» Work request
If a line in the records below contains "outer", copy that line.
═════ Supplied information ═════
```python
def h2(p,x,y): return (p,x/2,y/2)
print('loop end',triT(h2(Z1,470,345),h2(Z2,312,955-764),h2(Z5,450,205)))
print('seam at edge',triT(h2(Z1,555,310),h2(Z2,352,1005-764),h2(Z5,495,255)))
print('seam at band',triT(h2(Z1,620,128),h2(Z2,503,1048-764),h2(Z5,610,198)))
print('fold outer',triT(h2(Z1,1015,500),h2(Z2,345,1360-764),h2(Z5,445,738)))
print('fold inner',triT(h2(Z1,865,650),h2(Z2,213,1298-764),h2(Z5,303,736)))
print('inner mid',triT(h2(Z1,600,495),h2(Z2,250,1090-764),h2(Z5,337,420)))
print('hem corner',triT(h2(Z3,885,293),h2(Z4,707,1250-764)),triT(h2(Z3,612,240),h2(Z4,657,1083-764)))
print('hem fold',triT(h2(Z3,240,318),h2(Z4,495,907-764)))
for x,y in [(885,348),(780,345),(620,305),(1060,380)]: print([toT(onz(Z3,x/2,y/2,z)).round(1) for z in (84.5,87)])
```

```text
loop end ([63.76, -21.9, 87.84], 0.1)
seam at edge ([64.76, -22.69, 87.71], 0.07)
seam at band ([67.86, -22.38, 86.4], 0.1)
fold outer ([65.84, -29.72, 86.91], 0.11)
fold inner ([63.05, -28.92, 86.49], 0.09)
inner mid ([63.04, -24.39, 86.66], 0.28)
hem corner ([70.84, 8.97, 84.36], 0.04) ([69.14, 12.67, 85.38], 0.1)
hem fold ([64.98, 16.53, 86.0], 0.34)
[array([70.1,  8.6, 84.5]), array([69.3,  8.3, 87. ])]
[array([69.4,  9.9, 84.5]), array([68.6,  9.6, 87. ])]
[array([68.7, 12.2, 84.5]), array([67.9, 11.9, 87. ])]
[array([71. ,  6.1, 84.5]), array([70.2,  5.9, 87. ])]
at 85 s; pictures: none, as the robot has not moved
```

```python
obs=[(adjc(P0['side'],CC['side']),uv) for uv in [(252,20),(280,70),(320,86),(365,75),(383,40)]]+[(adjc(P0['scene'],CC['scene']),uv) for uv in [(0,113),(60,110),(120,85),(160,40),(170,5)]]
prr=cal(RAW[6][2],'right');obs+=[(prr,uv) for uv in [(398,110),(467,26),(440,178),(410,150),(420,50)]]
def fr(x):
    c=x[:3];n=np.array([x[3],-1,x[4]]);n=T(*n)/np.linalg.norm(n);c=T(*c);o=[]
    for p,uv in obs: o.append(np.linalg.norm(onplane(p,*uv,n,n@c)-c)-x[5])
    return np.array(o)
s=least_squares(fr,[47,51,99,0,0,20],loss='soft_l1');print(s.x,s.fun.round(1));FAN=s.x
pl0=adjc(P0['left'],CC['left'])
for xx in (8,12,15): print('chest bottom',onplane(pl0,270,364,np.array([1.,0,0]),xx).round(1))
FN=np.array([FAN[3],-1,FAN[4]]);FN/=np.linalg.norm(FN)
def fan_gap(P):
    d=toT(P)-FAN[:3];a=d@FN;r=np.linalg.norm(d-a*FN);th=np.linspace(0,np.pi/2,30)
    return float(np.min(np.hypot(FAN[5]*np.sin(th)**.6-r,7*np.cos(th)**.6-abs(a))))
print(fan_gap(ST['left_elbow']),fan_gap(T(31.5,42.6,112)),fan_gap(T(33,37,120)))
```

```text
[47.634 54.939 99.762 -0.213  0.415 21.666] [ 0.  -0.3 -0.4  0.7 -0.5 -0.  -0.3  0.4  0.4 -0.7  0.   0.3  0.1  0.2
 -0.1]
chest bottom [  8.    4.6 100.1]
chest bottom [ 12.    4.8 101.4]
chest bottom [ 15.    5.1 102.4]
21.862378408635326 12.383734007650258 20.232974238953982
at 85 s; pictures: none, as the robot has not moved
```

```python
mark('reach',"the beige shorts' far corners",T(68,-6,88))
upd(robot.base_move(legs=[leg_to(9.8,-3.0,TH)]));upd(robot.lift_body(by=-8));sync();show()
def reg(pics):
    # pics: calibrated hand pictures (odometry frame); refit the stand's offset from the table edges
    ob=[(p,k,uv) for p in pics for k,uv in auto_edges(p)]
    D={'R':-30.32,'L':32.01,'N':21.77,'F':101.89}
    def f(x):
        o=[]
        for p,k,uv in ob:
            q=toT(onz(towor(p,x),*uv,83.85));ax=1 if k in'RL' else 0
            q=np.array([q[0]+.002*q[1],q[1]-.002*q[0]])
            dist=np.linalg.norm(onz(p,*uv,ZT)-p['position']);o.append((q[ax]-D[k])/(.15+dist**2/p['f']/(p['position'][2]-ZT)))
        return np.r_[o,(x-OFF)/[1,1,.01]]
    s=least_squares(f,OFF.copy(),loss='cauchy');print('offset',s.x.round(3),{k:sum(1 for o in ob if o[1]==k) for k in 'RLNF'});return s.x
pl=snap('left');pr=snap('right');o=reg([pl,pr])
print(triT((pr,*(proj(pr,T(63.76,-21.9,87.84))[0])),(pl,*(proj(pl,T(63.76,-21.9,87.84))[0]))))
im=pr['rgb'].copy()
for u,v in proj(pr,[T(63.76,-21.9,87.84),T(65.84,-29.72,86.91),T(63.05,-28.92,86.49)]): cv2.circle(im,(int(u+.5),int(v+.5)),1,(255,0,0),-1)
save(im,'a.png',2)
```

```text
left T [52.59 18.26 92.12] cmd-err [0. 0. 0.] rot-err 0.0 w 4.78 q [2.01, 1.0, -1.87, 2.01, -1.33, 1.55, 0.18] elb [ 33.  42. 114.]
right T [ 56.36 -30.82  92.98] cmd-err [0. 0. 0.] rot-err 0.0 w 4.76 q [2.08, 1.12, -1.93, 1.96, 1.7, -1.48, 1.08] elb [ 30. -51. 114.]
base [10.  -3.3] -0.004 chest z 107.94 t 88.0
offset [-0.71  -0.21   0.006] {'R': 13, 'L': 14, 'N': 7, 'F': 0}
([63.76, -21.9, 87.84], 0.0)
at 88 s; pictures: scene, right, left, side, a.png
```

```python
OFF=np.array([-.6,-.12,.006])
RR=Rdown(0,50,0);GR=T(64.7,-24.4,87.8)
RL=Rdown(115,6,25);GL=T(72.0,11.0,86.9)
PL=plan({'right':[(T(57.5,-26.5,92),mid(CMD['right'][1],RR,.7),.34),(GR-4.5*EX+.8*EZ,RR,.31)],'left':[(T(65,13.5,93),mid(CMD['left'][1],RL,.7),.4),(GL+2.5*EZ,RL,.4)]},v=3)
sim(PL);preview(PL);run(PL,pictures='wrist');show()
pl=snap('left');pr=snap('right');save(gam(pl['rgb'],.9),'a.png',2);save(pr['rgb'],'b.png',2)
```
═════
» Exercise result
print('fold outer',triT(h2(Z1,1015,500),h2(Z2,345,1360-764),h2(Z5,445,738)))
fold outer ([65.84, -29.72, 86.91], 0.11)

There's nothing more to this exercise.